Yüzde bir çatlak olsaydı, aynen böyle görünürdü. Dokkaebi Bihyung ilk kez kafa karışıklığı gösterdi.
[H-Adımı nereden biliyorsun?]
“Son zamanlarda yayın yapmaktan keyif almıyorsunuz, değil mi? Takımyıldızlar çok cimri.”
[W-Sen de kimsin? Bir insan nasıl…]
Bihyung’un boynuzları sallandı. Bu doğaldı. Sıradan bir insan Star Stream sistemi hakkında bilgi sahibi olamazdı. Ama ben sıradan bir insan değildim.
[Birkaç takımyıldızın senin varlığın hakkında şüpheleri var.]
[Takımyıldızı Gizli Plotter’ın gözleri planında parlıyor.]
Şu andan itibaren, takımyıldızlar için bir hikaye değildi.

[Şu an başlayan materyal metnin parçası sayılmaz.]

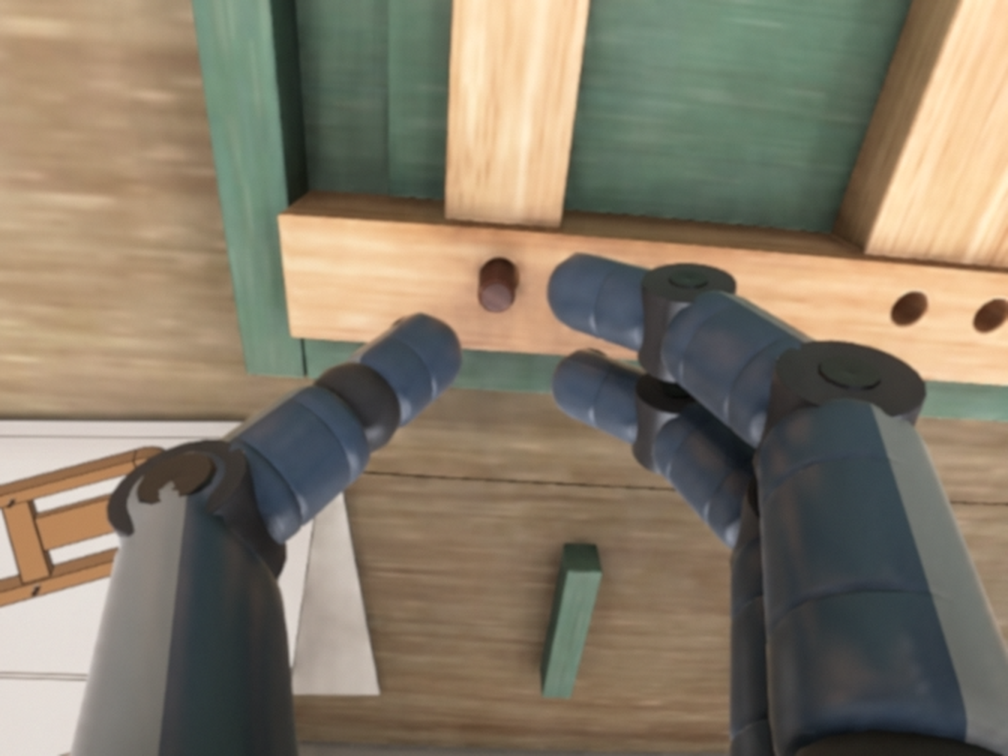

dedim Bihyung’a, “Sen kanalı kapattıktan sonra konuşmaya ne dersin?”
Bihyung endişelendi ve kanalı kapattı.
[#BI-7623 kanalı kapalı.]
Takımyıldızlar kanaldan ayrıldıktan sonra Bihyung gerçek yüzünü gösterdi.
[Konuşmaktan çekinmeyin. Sen, sıradan bir insan Yıldız Akımı yayınlarını nasıl bilebilir?]
“Bu önemli değil.”
[Ha?]
“Bihyung, ‘dokkaebis’in kralı’ olmak ister misin?”
[Şimdi ne olacak…]
“Dokgak ve Gildal’ı geçerek ağdaki en iyi yayıncı olmak istemez misin?”
Bihyung’un ten rengi değişiyordu.
“Dokkaebi Bihyung, benimle bir sözleşme imzala. O zaman seni dokkaebis’in kralı yapacağım.”